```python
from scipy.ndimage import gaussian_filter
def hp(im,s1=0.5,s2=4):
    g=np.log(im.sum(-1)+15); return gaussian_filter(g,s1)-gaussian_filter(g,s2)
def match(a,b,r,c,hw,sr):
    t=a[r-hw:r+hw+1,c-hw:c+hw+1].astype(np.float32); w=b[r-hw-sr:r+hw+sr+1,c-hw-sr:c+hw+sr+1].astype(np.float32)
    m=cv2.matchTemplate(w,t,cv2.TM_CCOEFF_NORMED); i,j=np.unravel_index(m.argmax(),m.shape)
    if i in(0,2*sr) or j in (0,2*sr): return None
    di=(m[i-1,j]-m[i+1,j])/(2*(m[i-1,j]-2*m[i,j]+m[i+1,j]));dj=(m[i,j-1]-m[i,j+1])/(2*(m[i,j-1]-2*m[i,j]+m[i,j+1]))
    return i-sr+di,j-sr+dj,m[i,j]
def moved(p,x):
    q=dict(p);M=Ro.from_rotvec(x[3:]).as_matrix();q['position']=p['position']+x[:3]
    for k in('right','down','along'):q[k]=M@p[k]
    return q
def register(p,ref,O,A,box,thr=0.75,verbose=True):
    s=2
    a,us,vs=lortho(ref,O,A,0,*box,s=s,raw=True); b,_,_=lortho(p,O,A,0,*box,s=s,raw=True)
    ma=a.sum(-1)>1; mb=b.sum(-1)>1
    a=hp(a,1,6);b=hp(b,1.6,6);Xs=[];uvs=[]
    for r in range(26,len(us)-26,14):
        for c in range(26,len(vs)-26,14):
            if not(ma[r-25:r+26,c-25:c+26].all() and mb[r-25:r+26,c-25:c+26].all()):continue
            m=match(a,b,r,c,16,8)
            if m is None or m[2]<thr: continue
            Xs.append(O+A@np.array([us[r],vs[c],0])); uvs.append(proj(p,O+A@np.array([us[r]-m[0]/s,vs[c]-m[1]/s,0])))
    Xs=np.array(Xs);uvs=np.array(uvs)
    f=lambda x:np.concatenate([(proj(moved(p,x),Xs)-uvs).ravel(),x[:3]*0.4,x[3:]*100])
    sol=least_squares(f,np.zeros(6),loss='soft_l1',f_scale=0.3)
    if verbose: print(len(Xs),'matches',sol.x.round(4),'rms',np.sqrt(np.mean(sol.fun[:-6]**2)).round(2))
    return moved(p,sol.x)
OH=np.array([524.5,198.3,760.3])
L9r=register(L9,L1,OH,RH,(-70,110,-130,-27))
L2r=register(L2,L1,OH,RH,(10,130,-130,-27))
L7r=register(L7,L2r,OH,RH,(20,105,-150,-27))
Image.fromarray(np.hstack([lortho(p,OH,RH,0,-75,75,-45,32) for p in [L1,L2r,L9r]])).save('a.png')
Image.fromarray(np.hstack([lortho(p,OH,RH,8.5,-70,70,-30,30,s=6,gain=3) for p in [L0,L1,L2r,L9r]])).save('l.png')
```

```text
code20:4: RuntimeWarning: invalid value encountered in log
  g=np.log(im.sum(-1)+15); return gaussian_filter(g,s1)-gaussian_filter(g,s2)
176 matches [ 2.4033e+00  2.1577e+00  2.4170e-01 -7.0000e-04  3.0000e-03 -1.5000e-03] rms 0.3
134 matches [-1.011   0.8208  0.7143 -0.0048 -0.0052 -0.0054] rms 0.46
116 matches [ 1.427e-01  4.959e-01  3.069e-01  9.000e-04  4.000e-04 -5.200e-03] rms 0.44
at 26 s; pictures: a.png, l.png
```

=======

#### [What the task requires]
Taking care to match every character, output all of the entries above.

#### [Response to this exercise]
```python
from scipy.ndimage import gaussian_filter
def hp(im,s1=0.5,s2=4):
    g=np.log(im.sum(-1)+15); return gaussian_filter(g,s1)-gaussian_filter(g,s2)
def match(a,b,r,c,hw,sr):
    t=a[r-hw:r+hw+1,c-hw:c+hw+1].astype(np.float32); w=b[r-hw-sr:r+hw+sr+1,c-hw-sr:c+hw+sr+1].astype(np.float32)
    m=cv2.matchTemplate(w,t,cv2.TM_CCOEFF_NORMED); i,j=np.unravel_index(m.argmax(),m.shape)
    if i in(0,2*sr) or j in (0,2*sr): return None
    di=(m[i-1,j]-m[i+1,j])/(2*(m[i-1,j]-2*m[i,j]+m[i+1,j]));dj=(m[i,j-1]-m[i,j+1])/(2*(m[i,j-1]-2*m[i,j]+m[i,j+1]))
    return i-sr+di,j-sr+dj,m[i,j]
def moved(p,x):
    q=dict(p);M=Ro.from_rotvec(x[3:]).as_matrix();q['position']=p['position']+x[:3]
    for k in('right','down','along'):q[k]=M@p[k]
    return q
def register(p,ref,O,A,box,thr=0.75,verbose=True):
    s=2
    a,us,vs=lortho(ref,O,A,0,*box,s=s,raw=True); b,_,_=lortho(p,O,A,0,*box,s=s,raw=True)
    ma=a.sum(-1)>1; mb=b.sum(-1)>1
    a=hp(a,1,6);b=hp(b,1.6,6);Xs=[];uvs=[]
    for r in range(26,len(us)-26,14):
        for c in range(26,len(vs)-26,14):
            if not(ma[r-25:r+26,c-25:c+26].all() and mb[r-25:r+26,c-25:c+26].all()):continue
            m=match(a,b,r,c,16,8)
            if m is None or m[2]<thr: continue
            Xs.append(O+A@np.array([us[r],vs[c],0])); uvs.append(proj(p,O+A@np.array([us[r]-m[0]/s,vs[c]-m[1]/s,0])))
    Xs=np.array(Xs);uvs=np.array(uvs)
    f=lambda x:np.concatenate([(proj(moved(p,x),Xs)-uvs).ravel(),x[:3]*0.4,x[3:]*100])
    sol=least_squares(f,np.zeros(6),loss='soft_l1',f_scale=0.3)
    if verbose: print(len(Xs),'matches',sol.x.round(4),'rms',np.sqrt(np.mean(sol.fun[:-6]**2)).round(2))
    return moved(p,sol.x)
OH=np.array([524.5,198.3,760.3])
L9r=register(L9,L1,OH,RH,(-70,110,-130,-27))
L2r=register(L2,L1,OH,RH,(10,130,-130,-27))
L7r=register(L7,L2r,OH,RH,(20,105,-150,-27))
Image.fromarray(np.hstack([lortho(p,OH,RH,0,-75,75,-45,32) for p in [L1,L2r,L9r]])).save('a.png')
Image.fromarray(np.hstack([lortho(p,OH,RH,8.5,-70,70,-30,30,s=6,gain=3) for p in [L0,L1,L2r,L9r]])).save('l.png')
```

```text
code20:4: RuntimeWarning: invalid value encountered in log
  g=np.log(im.sum(-1)+15); return gaussian_filter(g,s1)-gaussian_filter(g,s2)
176 matches [ 2.4033e+00  2.1577e+00  2.4170e-01 -7.0000e-04  3.0000e-03 -1.5000e-03] rms 0.3
134 matches [-1.011   0.8208  0.7143 -0.0048 -0.0052 -0.0054] rms 0.46
116 matches [ 1.427e-01  4.959e-01  3.069e-01  9.000e-04  4.000e-04 -5.200e-03] rms 0.44
at 26 s; pictures: a.png, l.png
```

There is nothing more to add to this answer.